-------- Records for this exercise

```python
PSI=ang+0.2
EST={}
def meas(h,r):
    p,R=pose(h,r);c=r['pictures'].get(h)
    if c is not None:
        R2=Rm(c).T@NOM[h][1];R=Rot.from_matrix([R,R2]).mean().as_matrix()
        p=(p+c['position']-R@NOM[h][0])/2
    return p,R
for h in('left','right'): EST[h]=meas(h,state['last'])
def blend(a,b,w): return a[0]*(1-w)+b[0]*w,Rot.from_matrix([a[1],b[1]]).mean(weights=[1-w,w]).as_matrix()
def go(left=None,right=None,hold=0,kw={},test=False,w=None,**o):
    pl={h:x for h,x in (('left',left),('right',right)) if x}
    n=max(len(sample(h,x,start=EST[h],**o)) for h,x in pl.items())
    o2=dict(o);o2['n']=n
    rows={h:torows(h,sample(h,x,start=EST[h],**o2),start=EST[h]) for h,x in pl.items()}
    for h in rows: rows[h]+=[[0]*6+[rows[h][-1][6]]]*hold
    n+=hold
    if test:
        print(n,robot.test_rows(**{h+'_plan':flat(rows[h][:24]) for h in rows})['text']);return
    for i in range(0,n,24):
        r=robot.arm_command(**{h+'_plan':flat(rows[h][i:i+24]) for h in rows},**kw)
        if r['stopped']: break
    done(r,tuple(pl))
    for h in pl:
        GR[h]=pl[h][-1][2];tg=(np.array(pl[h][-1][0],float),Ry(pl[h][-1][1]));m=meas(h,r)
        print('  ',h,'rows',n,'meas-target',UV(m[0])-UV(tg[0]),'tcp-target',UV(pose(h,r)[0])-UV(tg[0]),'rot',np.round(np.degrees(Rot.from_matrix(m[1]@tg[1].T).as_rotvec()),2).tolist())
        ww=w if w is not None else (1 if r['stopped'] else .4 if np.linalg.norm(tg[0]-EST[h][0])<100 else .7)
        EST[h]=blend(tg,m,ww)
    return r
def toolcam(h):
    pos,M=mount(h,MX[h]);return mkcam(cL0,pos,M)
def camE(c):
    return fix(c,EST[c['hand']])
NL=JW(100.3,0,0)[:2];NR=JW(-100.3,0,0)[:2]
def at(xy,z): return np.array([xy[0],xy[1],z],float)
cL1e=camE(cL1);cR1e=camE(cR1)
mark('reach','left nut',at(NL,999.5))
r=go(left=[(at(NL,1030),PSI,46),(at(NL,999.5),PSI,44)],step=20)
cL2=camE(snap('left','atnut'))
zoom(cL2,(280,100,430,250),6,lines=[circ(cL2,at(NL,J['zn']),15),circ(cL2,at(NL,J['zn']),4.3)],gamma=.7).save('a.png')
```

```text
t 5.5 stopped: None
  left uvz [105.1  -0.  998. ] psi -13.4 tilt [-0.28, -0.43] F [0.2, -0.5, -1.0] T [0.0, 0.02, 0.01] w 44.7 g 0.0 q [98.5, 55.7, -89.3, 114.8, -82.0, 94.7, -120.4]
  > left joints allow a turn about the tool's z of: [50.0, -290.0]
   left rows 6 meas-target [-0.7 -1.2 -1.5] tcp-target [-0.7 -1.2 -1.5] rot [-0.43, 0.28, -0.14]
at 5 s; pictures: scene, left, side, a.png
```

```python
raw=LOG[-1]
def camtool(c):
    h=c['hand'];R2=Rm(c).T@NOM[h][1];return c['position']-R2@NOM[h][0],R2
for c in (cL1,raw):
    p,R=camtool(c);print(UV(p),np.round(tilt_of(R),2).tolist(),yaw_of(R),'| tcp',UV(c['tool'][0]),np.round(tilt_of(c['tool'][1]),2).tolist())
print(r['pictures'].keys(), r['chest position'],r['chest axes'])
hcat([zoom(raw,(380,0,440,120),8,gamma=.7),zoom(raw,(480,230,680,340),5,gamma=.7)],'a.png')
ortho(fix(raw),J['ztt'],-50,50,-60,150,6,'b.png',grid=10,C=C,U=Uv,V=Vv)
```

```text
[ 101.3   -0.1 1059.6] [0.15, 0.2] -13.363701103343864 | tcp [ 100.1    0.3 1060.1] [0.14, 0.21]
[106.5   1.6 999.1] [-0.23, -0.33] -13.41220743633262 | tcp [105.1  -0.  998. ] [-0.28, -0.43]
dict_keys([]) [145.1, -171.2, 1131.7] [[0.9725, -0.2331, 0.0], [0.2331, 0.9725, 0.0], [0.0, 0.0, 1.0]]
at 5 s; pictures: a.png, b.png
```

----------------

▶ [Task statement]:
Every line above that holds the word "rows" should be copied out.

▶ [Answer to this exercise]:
    rows={h:torows(h,sample(h,x,start=EST[h],**o2),start=EST[h]) for h,x in pl.items()}
    for h in rows: rows[h]+=[[0]*6+[rows[h][-1][6]]]*hold
        print(n,robot.test_rows(**{h+'_plan':flat(rows[h][:24]) for h in rows})['text']);return
        r=robot.arm_command(**{h+'_plan':flat(rows[h][i:i+24]) for h in rows},**kw)
        print('  ',h,'rows',n,'meas-target',UV(m[0])-UV(tg[0]),'tcp-target',UV(pose(h,r)[0])-UV(tg[0]),'rot',np.round(np.degrees(Rot.from_matrix(m[1]@tg[1].T).as_rotvec()),2).tolist())
   left rows 6 meas-target [-0.7 -1.2 -1.5] tcp-target [-0.7 -1.2 -1.5] rot [-0.43, 0.28, -0.14]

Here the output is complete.